Когда они вышли из управления, у входа увидели неброско, но с большим вкусом и даже некоторой аристократичностью одетую в легкий демисезонный костюмчик молодую женщину лет двадцати восьми. Уже прохладный сентябрьский ветерок игриво трепал темно-русые волосы до плеч. Одарив приятелей бирюзой веселого, доброжелательного взгляда, девушка шагнула навстречу и, приветливо улыбнувшись, протянула руку.
– Старший лейтенант Воробьева Валентина Игоревна, – просто, без тени жеманства или кокетства представилась она.
– Станислав Крячко, полковник милиции, оперуполномоченный… э-э-э… вот этой замечательной конторы, – осторожно пожимая ее тонкую, но крепкую руку, Стас кивнул на вывеску управления.
– А вы – Лев Иванович Гуров, – пожимая Гурову руку, Воробьева знающе улыбнулась. – Наслышана о вас. Вы уже в некотором смысле – классик сыска.

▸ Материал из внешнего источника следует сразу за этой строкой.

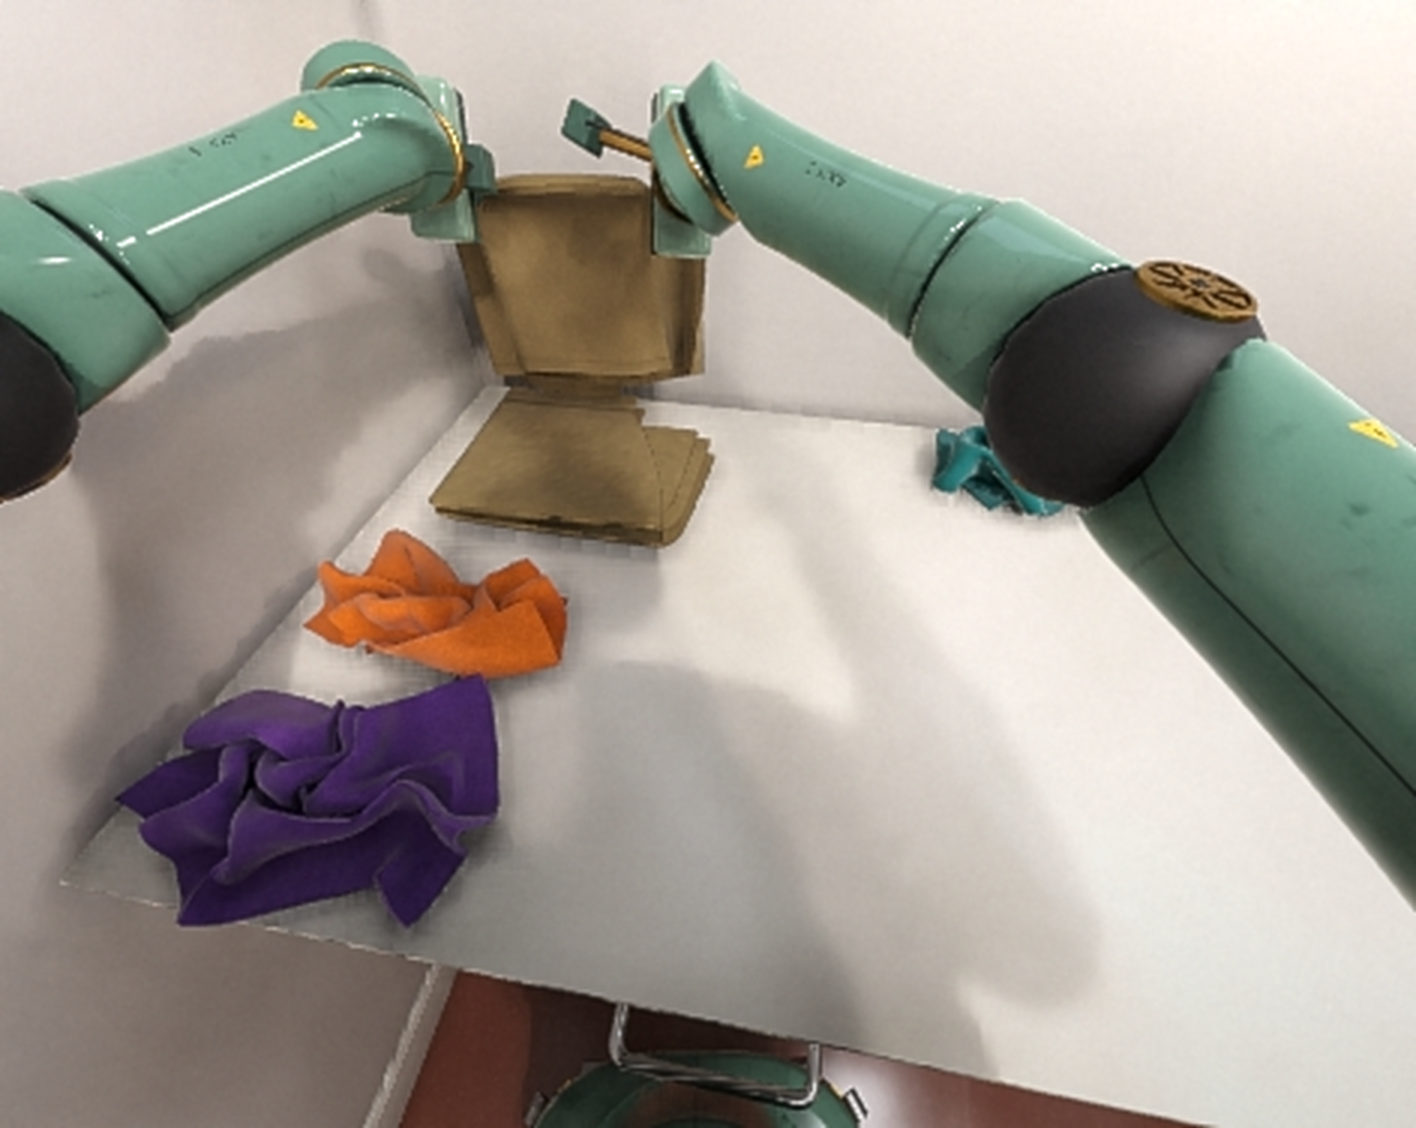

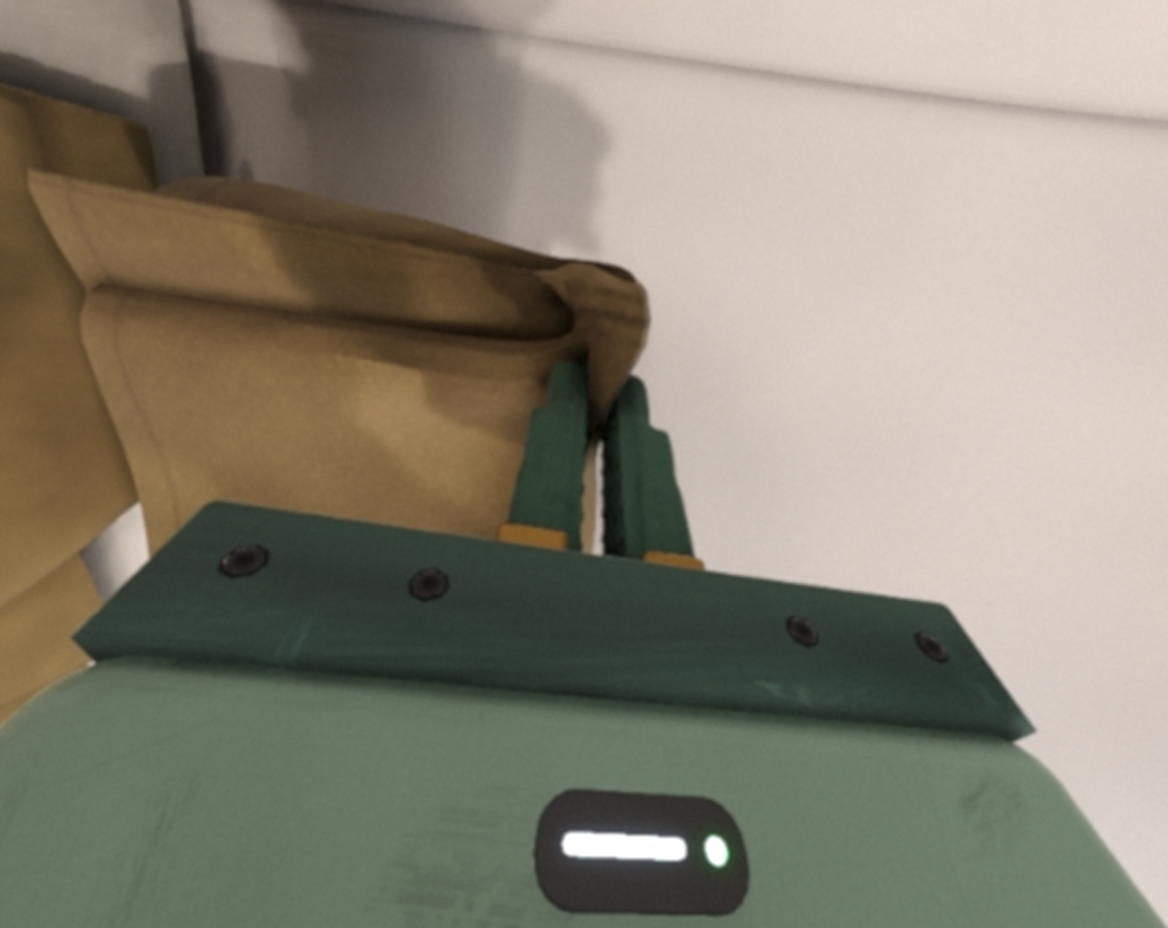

– О-о-о… – Гуров со смехом развел руками. – Значит, плохи мои дела. Классик – это что-то сродни музейному экспонату. Вот так и не замечу, как попаду в гербарий.
– Глядя на вас, никогда бы не подумал, что место вашей трудовой деятельности – наследница бывшей пролетарской ВЧК, – с некоторым недоумением констатировал Стас. – Мне почему-то всегда казалось, что в стенах такого ведомства, как ФСБ, до сих пор все поголовно ходят в кожанках и с «маузерами». А тут скорее учительница английского языка или литературы из какой-нибудь элитной школы, в которую до беспамятства влюбляются старшеклассники и в ее честь пишут стихи, даже плачут по ночам в подушку от неразделенной любви…
– Правда? – непринужденно рассмеялась Валентина, окончательно сразив и без того трепещущее от восхищения сердце хронически влюбчивого Станислава. – Но я в большей степени не лирик, а физик – закончила физмат университета.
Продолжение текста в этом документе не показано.